•The Supreme Court hears arguments today from the Biden administration and by abortion providers in their effort to strike down Texas S.B. 8, which relies on private individuals to enforce the law. It restricts most abortions after the sixth week of pregnancy.
•The United Nations’ two-day COP26 climate conference has begun in Glasgow, Scotland, without China and Russia. World leaders from the G-20 industrialized nations met over the weekend without a specific deal on emission cuts, WSJ reports.
•Jury selection begins today in Kenosha, Wisconsin, for the trial of Kyle Rittenhouse, who is accused of shooting three protesters after police shot a Black resident last summer. Rittenhouse, who was 17 at the time and drove to Kenosha from nearby Antioch, Illinois, will claim self-defense, according to his attorneys.
Closing in on Budget Reconciliation Deal? – Democrats in the Senate and the House of Representatives came close to a deal with the White House last weekend on prescription drug prices that would allow some Medicare negotiations with pharmaceutical companies, Politico reports. But passage of the $1.75 trillion Build Back Better budget reconciliation bill is not likely to happen in time for Tuesday’s Virginia gubernatorial election.

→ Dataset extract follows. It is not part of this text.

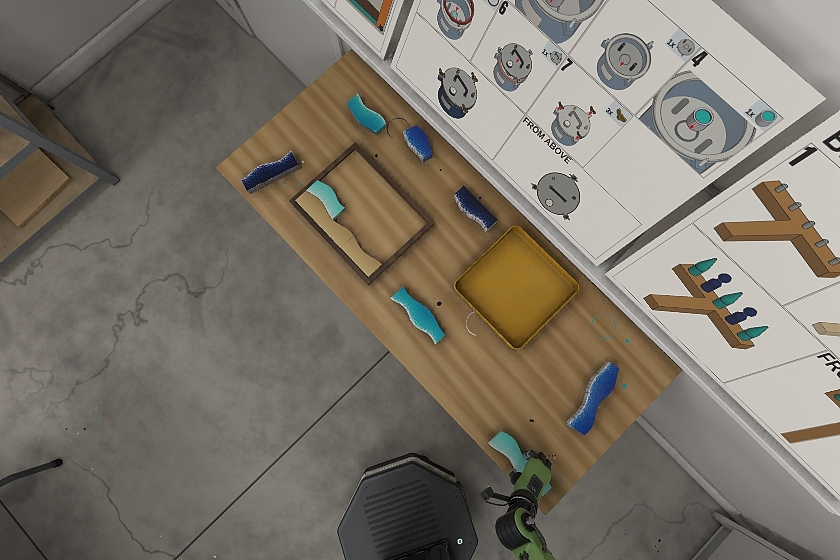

Note: By now it seems Democrats may be resolved to Republican Virginia gubernatorial candidate Glenn Youngkin being just about even in the polls with Democratic candidate Terry McAuliffe, and that the BBB and bipartisan infrastructure bills won’t help. We’re also betting none of this will get a vote until after Thanksgiving break, just in time to take up the debt limit as well.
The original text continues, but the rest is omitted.